Dealing With Pets Under British Columbia’s Family Law Act
The recent changes to the Family Law Act dealing with pets in the context of family law disputes received a lot of attention and were widely celebrated. However, they didn’t do much to alter the fundamental treatment of pets as chattel. This article provides a brief digest and analysis of those amendments.
On 15 January 2024, the portions of British Columbia’s Family Law Act dealing with the division of property were amended to address pets, the idea being that people have important emotional relationships with pets and post-separation conflict might be reduced if clear guidelines were provided. Prior to these amendments, pets were treated as chattels with the same ontological and legal status as couches, carpets and cars. Claims to possession of a pet were usually determined on the basis of ownership (Who bought the cat in the first place? Whose name was on the registration form?), habitual care (Who was primarily responsible for walking the dog? Who took the hamster to the vet?), or financial responsibility (Who paid for kenneling costs? Who paid for the vet? Who usually bought the kibble?).
Much as some people might have liked it, the courts would not and could not make orders for the shared parenting of a pet, as such would amount to an order providing an alternating right of possession of a couch. The same analysis generally applied to the sharing of the future costs of a pet, which would be the equivalent of an order requiring someone to pay for the ongoing maintenance of the car retained by their former spouse. The new rules don’t actually change this approach.
Definition
First, the animals the act deals with are “companion animals,” not “pets.” These are defined at section 1 as “an animal that is kept primarily for the purposes of companionship.” Section 3.1 exempts guide dogs and service dogs from the definition, as well as animals kept as part of a business or for agricultural purposes, thus ducking clever arguments that someone’s cattle or goats are companion animals rather than assets.
Scope of agreements
Section 92 of the act allows spouses to make agreements providing that: they will jointly own a companion animal; they will share possession of a companion animal; or, just one of them will have exclusive ownership or possession of the animal.

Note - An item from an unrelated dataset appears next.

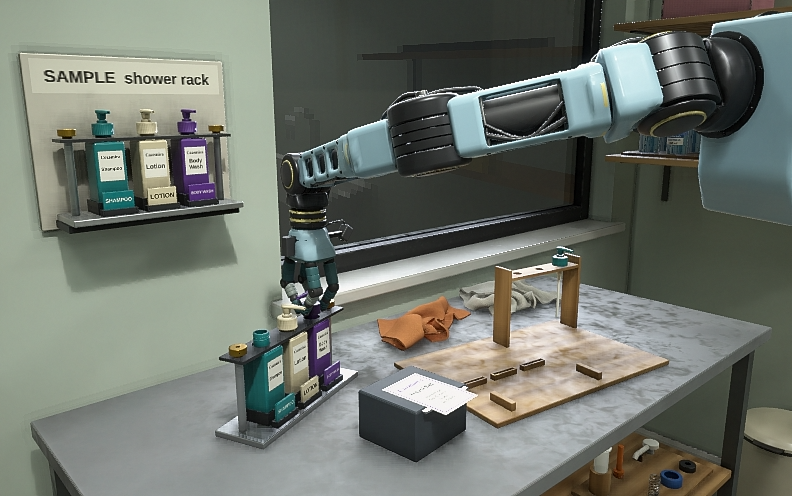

While it’s nice to have language in the legislation expressly permitting people to make agreements about pets, there’s nothing particularly new about the concept. People have always been able to form private contracts dealing with their chattels howsoever they might wish. If spouses wished to agree that they would share their couch on a week-on/week-off basis, nothing but practicality and common sense was stopping them from doing so.
Scope of orders
Under section 97(2), the Supreme Court has the express jurisdiction to make declaratory orders about the ownership and possession of companion animals. There’s nothing new about this either; the Supreme Court has always had the jurisdiction to make orders about the ownership and possession of chattels. However, under section 97(4), the court may also make orders about the ownership and possession pets that qualify as “excluded property” – typically because the property was brought into the relationship or gifted to a spouse during the relationship – which would normally only be permitted in circumstances of “significant unfairness” under section 96.

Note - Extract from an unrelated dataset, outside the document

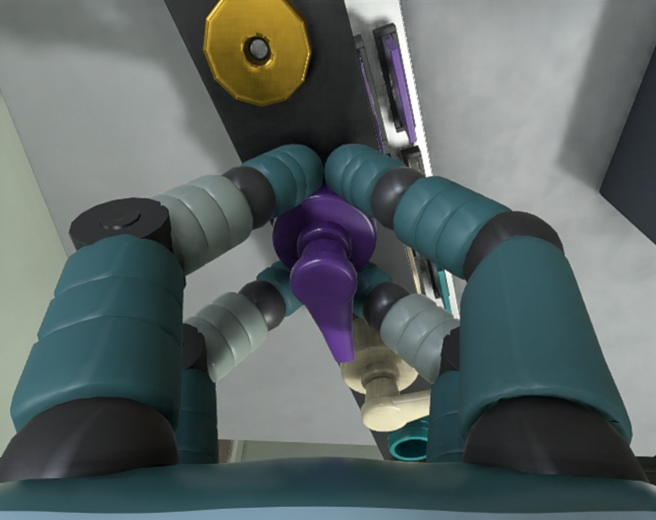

What is new are the provisions of section 97(4.1) which prescribes a list of factors the court must take into account in making orders about pets. These include how the pet was acquired, who cared for the pet, the presence of family violence, a spouse’s cruelty toward the pet, any relationship between children and the pet, and the ability of the spouses to care for the needs of the pet. While many of these factors are imported from the previous case law on the ownership and possession of pets, it is helpful to have a consolidated list of considerations, especially one which includes family violence and the importance of the pet to any children.

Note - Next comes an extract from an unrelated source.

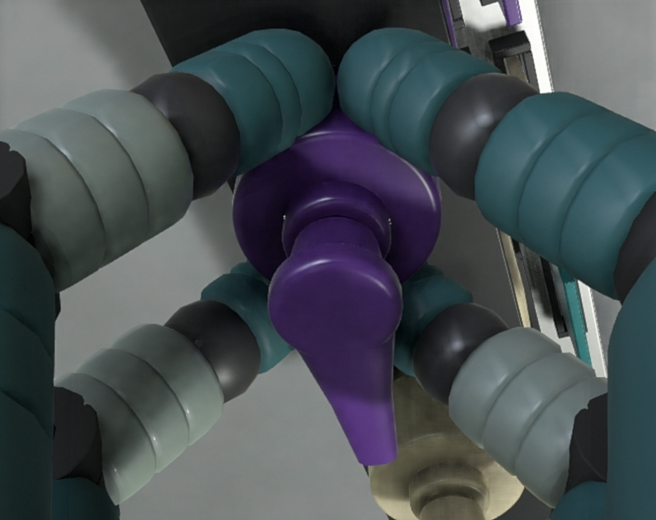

The kicker, however, comes in section 97(4.2), which merely restates the status quo ante. The court may not make orders that spouses “jointly own the companion animal” or “share possession of the companion animal.” In other words, the court still cannot make orders providing an alternating right of possession of a pet. Shared parenting of pets continues to be off the table. In a similar vein, section 97(4.3) sensibly provides that the court may not make orders for the “unequal division” of pets, which I suspect would be unnecessarily messy and significantly diminish their value.
Provincial court
The other genuinely novel change concerns the jurisdiction of the Provincial Court. The British Columbia Provincial Court normally has no authority to make orders concerning family property and excluded property. The amended section 193 expressly allows the court to make orders respecting the ownership and possession of companion animals, on the same terms as the Supreme Court.
Summary
The majority of the amendments to the Family Law Act concerning pets really don’t do a great deal to change how pets were handled prior to those amendments. Spouses can make agreements for the sharing of their pets, as they have always been able. The court can make orders for the exclusive ownership and possession of pets, as it has always been able, and it continues to be unable to make orders for the sharing of the ownership or possession of those pets.
The two important innovations introduced by the amendments are the expansion of the jurisdiction of the Provincial Court, the province’s most accessible court, to make orders about pets, and the addition of the special list of factors the court must consider when making decisions about pets at section 97(4.1).